Just because someone is in a financially powerful position doesn’t mean you can’t speak up. Just because you are desperately looking for funding for your company doesn’t mean that you should meet someone in their hotel room. I have been there and it kills me that we are still falling into these traps.”


“I’ve always advised female founders to backchannel information on investors they’re meeting. In the past, this meant you had to know other female founders or investors that could share insights on which firms and/or partners were “female friendly.” The good news now is that this information is more easily available to all, whether via public reporting or lists being created and shared via any of the many female founder Facebook groups and other communities. The better news, of course, is that funds and partners are taking a real, honest look in the mirror and making changes where needed to improve behavior.

I also advise female founders to only take fundraising meetings during business hours and to do it over coffee, not cocktails. This may seems obvious, but we’re an industry that is event heavy, so the lines between personal and professional can easily become blurred.

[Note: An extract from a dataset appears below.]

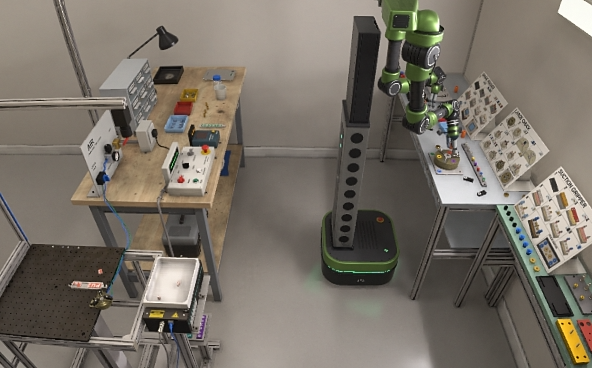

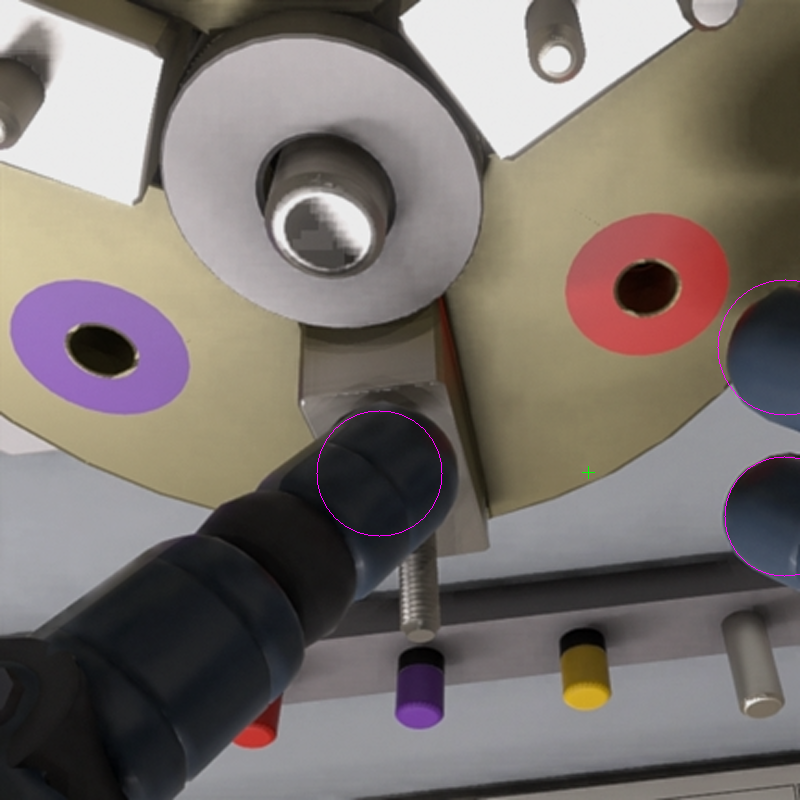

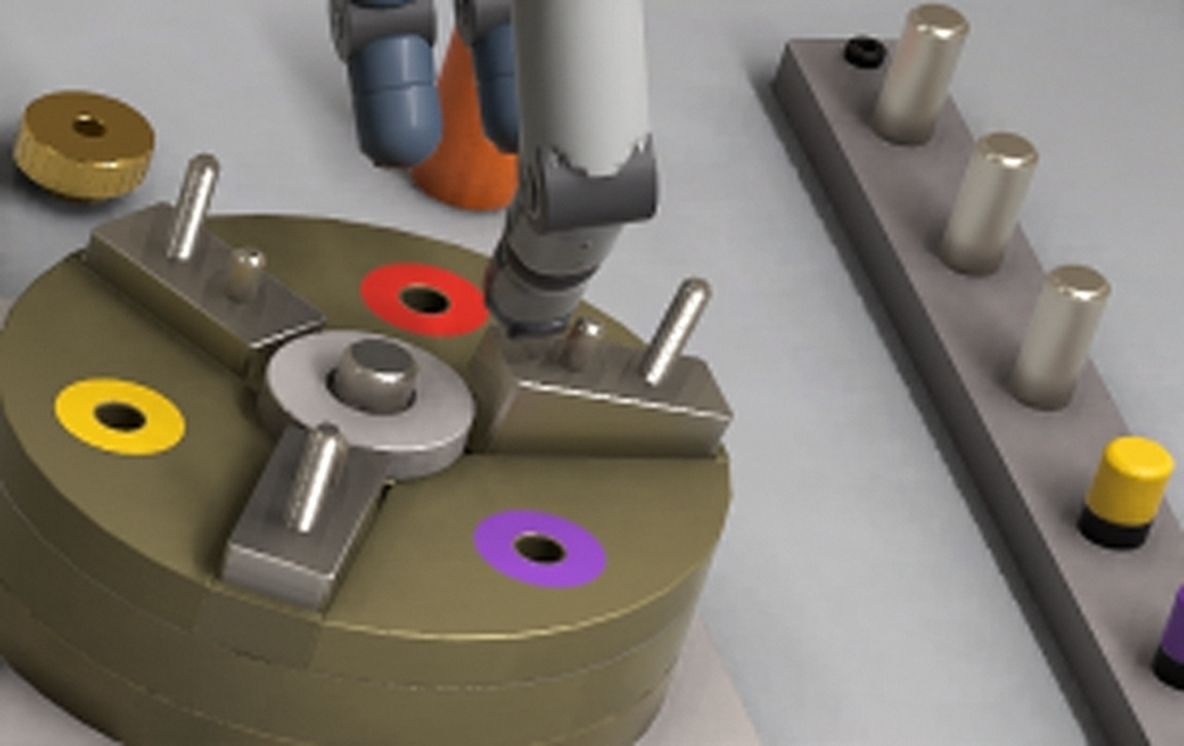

Lastly, pay attention to your gut during fundraising meetings. Sounds simple and obvious, but it isn’t always easy when you’re focused on nailing your pitch and getting a check. If an investor says something that makes you feel uncomfortable, even slightly, take note. Once you finish the meeting, immediately cross him off the list and move on to the next. This is not someone you want to enter into a 7+ year partnership with. As the saying goes, when someone shows you who they are, believe them.”

Nancy Fechnay, Founder, The Inspire Movement; Partner, Flight Ventures

“When I was raising capital and awareness for my business, The Inspire Movement, a potential investor who I had gotten to know over the last year hit on me at a work dinner. He even put his hand on my leg at one point and told me how beautiful he thought I was. I immediately excused myself to the bathroom and when I returned was cold and only spoke about business. The dinner ended soon after and I haven’t heard from him since. I’m not sure how to advise women to deal with that… It happens far too often and can be very disappointing when you discover that an investor does not want to invest in your business. When in fact all the time and effort you’ve been putting into building a business relationship wasn’t about business to him at all. It’s maddening.

The best advice I can give is to be a part of the solution. Prioritize investment firms who have a diversity pledge and female GPs. In London, there are angel groups and firm’s that only invest in female-led businesses (Allbright & Angel Academy). Join female founder groups and find out from fellow founders which investors mean business and which to steer clear of.”

Avery Blank, Strategist

“If you don’t ask, you don’t get. If women want money, women must ask for it. They must be direct. If you feel slightly uncomfortable in the process, you are doing it right. If you are unable to ask, it may be a sign you don’t want it enough, and no one wants to give money to a lost cause. You have to want it more than you are afraid of asking for it. You are your best advocate.”